Lettere in redazione
La lobby dell’eutanasia
Proviamo ad andare contro corrente, a creare mentalità di vita appellandosi non solo a valori cristiani, ma anche a quelli umani per non dare spazio alla facile risposta: i credenti agiscono pure secondo coscienza, ma lascino libertà agli altri. Se la mentalità, la cultura e infine la legge diranno che è giusto uccidere piano piano ci troveremo intrappolati in un nuovo modo di pensare, dove si giunge quasi senza accorgersene.
Bisogna prendere atto, caro Innocenti, che ci sono gruppi politici, con in testa i radicali, e giornali militanti, che vogliono introdurre anche in Italia l’eutanasia.
Questi sanno bene che non è possibile che ciò avvenga in questa legislatura perché c’è una solida maggioranza trasversale del tutto contraria, che è anche molto perplessa sul cosiddetto testamento biologico. E allora intelligentemente si impegnano per influenzare l’opinione pubblica e bisogna riconoscere con qualche successo, anche sui cristiani.
Si parte, come sempre, da casi particolarmente dolorosi, di fronte ai quali non è certo possibile passare oltre, perché evidenziano drammi veri di persone e soprattutto di famiglie che temono, come troppo spesso accade, di dover portare da sole pesi enormi. Ma è qui il punto da cui partire: assicurare l’impegno fattivo delle Istituzioni pubbliche e del volontariato, che già fa tanto, per aiutare in modo concreto queste situazioni di sofferenza. L’eutanasia è una scorciatoia che si porta avanti per motivi ideologici, costi quel che costi. I «grandi» giornali hanno parlato poco o nulla di quanto sta avvenendo in questi giorni nel Lussemburgo.
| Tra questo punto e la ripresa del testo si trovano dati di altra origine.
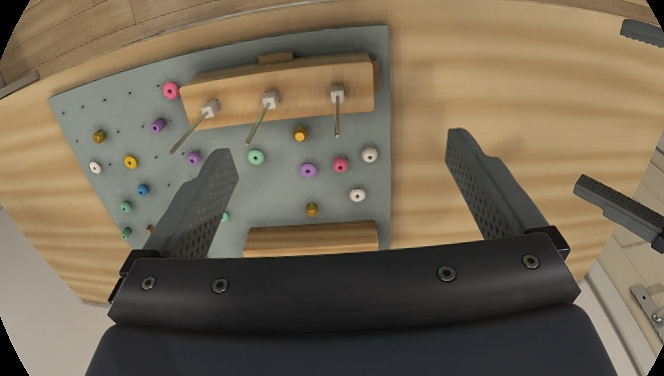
Il Parlamento per approvare, pur con un’esigua maggioranza, l’eutanasia ha avviato un processo di revisione costituzionale che di fatto esautora il Granduca contrario all’eutanasia di quasi tutti i suoi poteri. Ma l’importante è adeguarsi ai Paesi vicini, Belgio e Olanda, dove «la buona morte» è largamente applicata, anche ai bambini.
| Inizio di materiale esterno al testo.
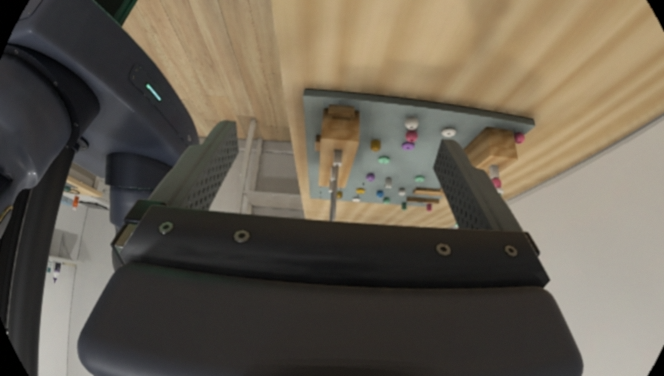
È questa mentalità di morte che bisogna sconfiggere, coltivando e diffondendo «una mentalità di vita», come lei bene dice. Anche questa è in fondo una battaglia culturale a cui oggi sono chiamati i cristiani e devono farlo non solo con argomenti religiosi, ma facendo leva sulle perplessità di molti anche non credenti. Si tratta in fondo di confrontarsi con una domanda fondamentale: chi decide se una vita è degna di essere vissuta? Può essere un medico, un infermiere, un magistrato, lo Stato stesso? Se rispondiamo di sì, contribuiamo all’instaurarsi di un tipo di società dove c’è spazio solo per i forti, i sani, i realizzati. E non è una bella società, soprattutto non è a misura d’uomo.